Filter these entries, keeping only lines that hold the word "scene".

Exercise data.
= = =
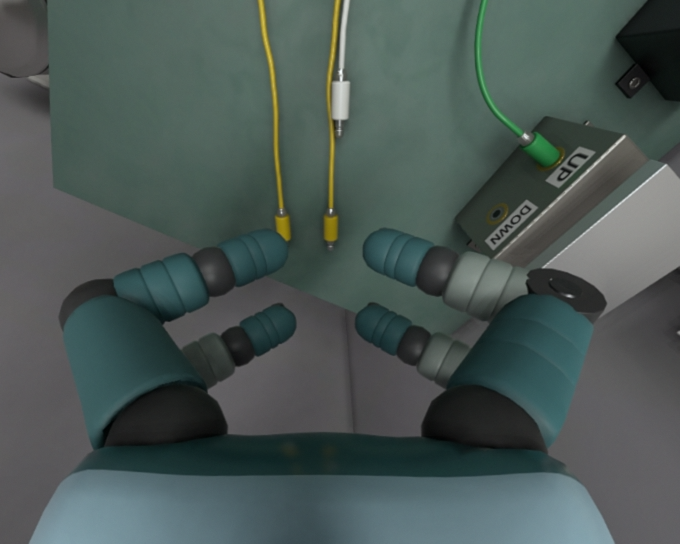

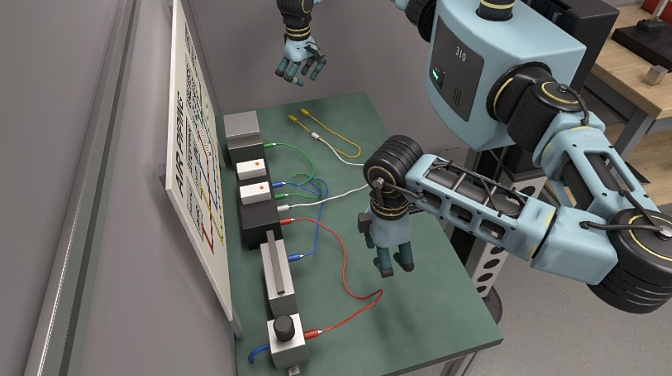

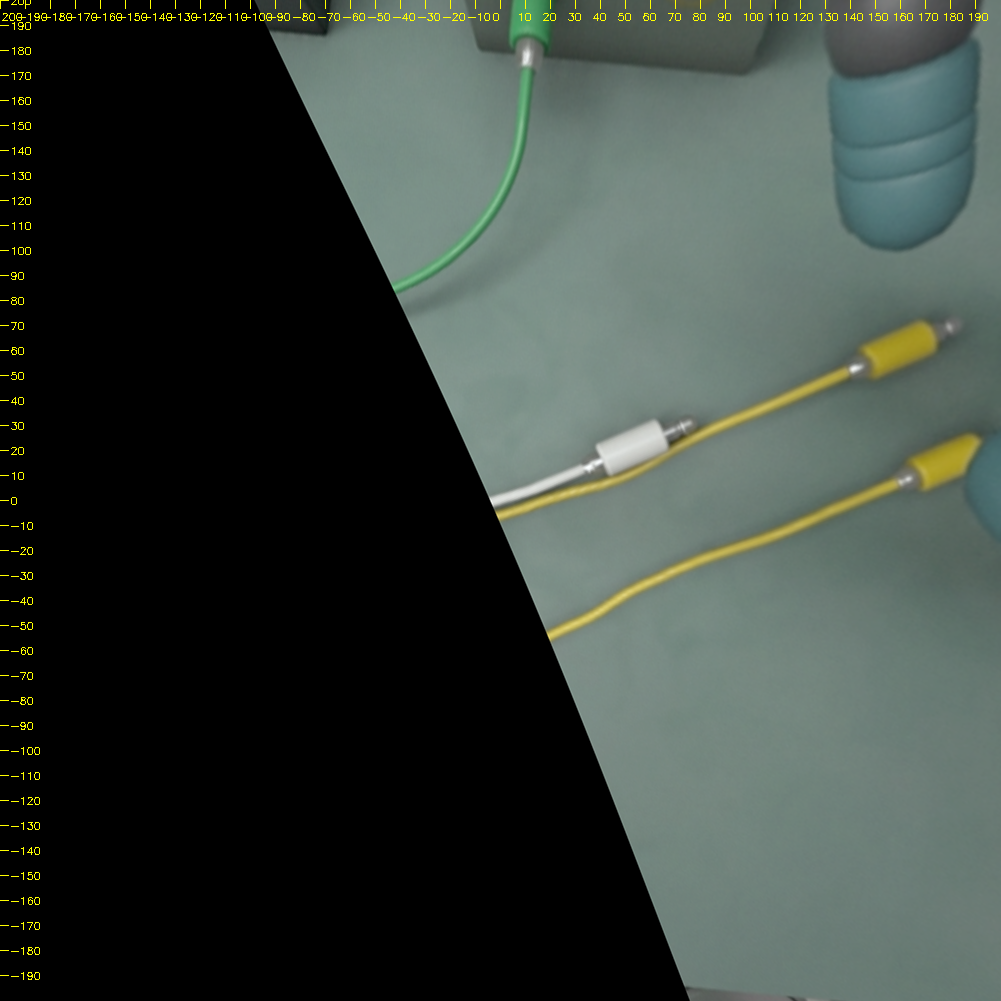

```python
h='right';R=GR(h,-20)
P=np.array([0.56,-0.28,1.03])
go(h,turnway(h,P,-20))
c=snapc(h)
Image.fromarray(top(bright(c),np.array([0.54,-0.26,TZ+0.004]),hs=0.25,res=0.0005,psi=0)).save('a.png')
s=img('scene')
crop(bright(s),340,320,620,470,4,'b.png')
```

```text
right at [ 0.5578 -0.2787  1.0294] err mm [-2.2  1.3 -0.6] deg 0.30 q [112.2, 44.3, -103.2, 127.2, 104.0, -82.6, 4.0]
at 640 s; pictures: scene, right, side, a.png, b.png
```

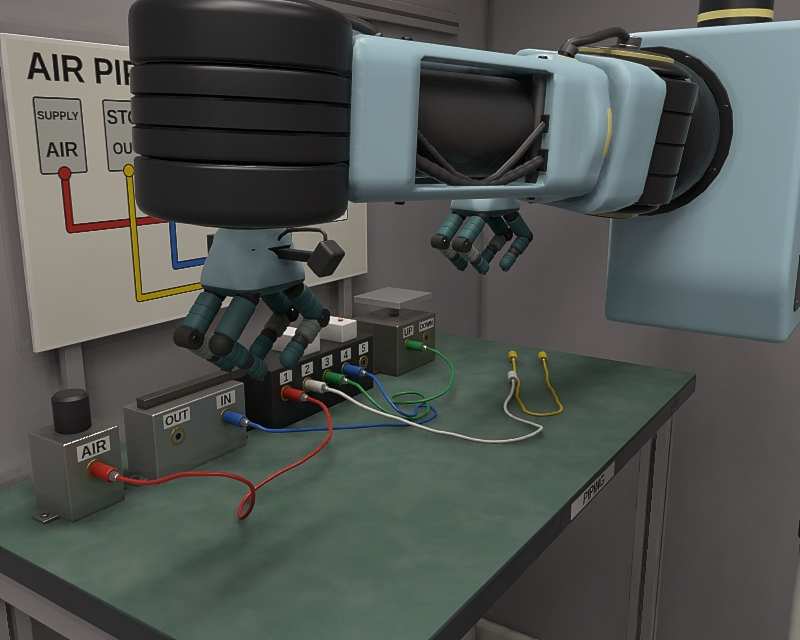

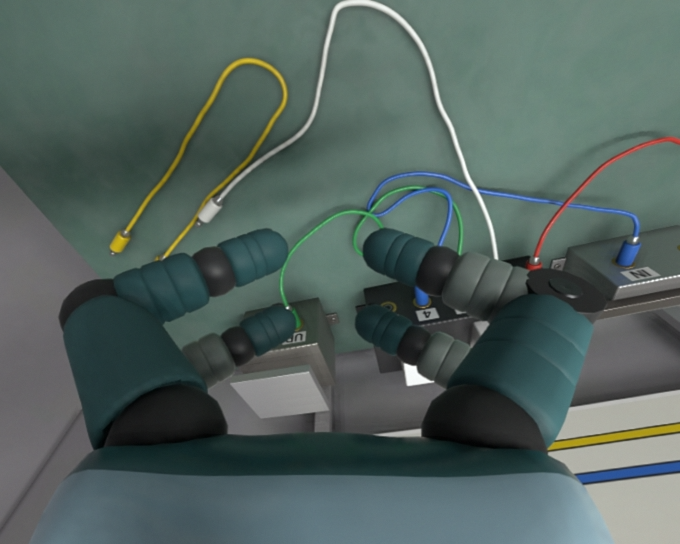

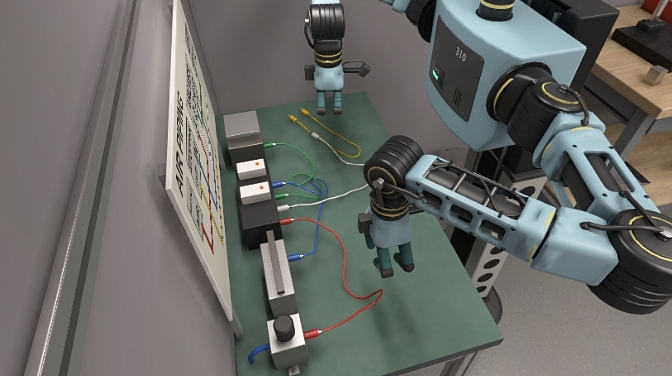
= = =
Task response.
s=img('scene')
at 640 s; pictures: scene, right, side, a.png, b.png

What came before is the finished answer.